Когда мы остались одни, Кац сделал мне знак начинать. Я рассказал, как мы попали в аварию, и теперь Сэкетт шьет нам убийство грека ради страховки и заставил меня подписать заявление против Коры, что якобы она и меня хотела убить. Кац выслушал, помолчал некоторое время. Потом поднялся.
– Лихо он вас обработал.
– Напрасно я подписал. Я не верю, что она такая злодейка. Теперь не знаю, как быть.
– В любом случае не следовало подписывать.
– Мистер Кац, обещайте мне одну вещь.

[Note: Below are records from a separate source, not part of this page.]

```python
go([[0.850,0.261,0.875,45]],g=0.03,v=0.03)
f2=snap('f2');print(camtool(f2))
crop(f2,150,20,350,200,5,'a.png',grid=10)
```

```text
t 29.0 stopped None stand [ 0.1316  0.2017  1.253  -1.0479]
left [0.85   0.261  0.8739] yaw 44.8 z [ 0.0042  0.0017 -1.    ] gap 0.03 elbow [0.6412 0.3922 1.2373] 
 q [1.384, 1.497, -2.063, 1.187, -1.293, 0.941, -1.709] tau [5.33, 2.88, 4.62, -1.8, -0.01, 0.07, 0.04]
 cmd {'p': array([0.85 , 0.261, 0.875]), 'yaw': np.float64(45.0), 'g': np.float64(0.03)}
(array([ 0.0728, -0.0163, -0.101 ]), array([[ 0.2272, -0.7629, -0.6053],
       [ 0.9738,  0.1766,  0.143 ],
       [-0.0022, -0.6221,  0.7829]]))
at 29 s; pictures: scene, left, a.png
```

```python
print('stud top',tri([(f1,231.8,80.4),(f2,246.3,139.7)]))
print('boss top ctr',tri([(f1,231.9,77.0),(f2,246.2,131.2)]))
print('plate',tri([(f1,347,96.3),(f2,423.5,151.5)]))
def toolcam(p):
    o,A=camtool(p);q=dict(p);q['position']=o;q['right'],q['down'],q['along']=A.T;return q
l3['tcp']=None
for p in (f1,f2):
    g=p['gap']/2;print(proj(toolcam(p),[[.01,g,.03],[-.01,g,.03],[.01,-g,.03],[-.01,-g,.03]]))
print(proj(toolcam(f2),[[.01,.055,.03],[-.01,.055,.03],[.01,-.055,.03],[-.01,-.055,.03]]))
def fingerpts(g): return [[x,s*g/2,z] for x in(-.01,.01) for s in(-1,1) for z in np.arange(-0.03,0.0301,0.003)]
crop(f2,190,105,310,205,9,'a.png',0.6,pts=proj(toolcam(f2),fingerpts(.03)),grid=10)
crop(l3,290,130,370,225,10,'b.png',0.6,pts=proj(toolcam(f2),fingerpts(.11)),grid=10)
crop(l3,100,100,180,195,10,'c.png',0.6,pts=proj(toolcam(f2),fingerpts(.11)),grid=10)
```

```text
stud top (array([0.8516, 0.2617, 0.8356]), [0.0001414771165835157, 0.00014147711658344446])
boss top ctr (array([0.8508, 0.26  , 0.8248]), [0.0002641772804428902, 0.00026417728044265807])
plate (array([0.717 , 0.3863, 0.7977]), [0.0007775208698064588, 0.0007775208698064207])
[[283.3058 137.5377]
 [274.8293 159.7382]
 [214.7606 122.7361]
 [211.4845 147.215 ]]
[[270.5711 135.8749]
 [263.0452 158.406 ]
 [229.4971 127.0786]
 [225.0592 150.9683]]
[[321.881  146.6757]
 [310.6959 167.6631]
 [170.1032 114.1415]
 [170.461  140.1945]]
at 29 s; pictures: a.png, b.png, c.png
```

Как увидите ее, скажите…
– Да, я ее увижу. И скажу то, что сочту нужным. Если я вашим делом занимаюсь, стало быть, я им занимаюсь. Ясно?
– Да, сэр, ясно.
– На предъявлении обвинения я буду присутствовать. Ну или кого-нибудь вам найду. Поскольку Сэкетт вынудил вас написать заявление, представлять вас обоих я не смогу, но работать буду. И повторяю: если я этим занимаюсь, стало быть, занимаюсь, что бы вам там ни казалось.
– Делайте все, что нужно.
– Увидимся.
* * *
Вечером меня опять положили на носилки и повезли в суд – предъявлять обвинение. Ни скамей для жюри, ни кафедры для свидетеля – в общем, ничего такого. Судья вместе с несколькими полицейскими сидел на возвышении, а перед ним стоял длиннющий стол через всю комнату, и если кто хотел выступить с показаниями – подходил к этому столу, задирал голову и говорил. Народу толпилось полно; когда меня вкатили, засверкали вспышки фотографов. Сразу было ясно: событие происходит важное.
Лежа на носилках, я мало что видел, но успел заметить Кору на скамье рядом с Кацем и Сэкетта, который беседовал с неизвестными мне типами с портфелями, и еще нескольких копов и свидетелей, бывших на дознании.
Пока дослушивали дело какой-то китаянки, меня расположили перед помостом на двух сдвинутых вместе столах и поправили одеяло, а потом коп постучал, требуя тишины. Тем временем ко мне подошел молодой человек и сказал, что его зовут Уайт, и Кац послал его представлять мои интересы. Я кивнул, а он продолжал шептать про Каца, и коп застучал сильней.
– Кора Пападакис!
Она встала, и Кац подвел ее к столу. Проходя мимо, она едва меня не коснулась, и я – удивительно, в этой сутолоке! – уловил ее запах, тот самый, который всегда сводил меня с ума. Выглядела она получше, чем вчера. Блузка была другая и сидела отлично, костюм выстиран и выглажен, туфли начищены. И глаз, хоть и с синяком, уже не так заплыл.
Другие тоже подошли и выстроились перед столом, и коп велел всем поднять правую руку и начал бубнить насчет правды и ничего кроме правды. Посреди фразы он остановился и посмотрел, поднял ли руку и я, и увидел, что нет. Тогда я ее поднял, и он забубнил дальше.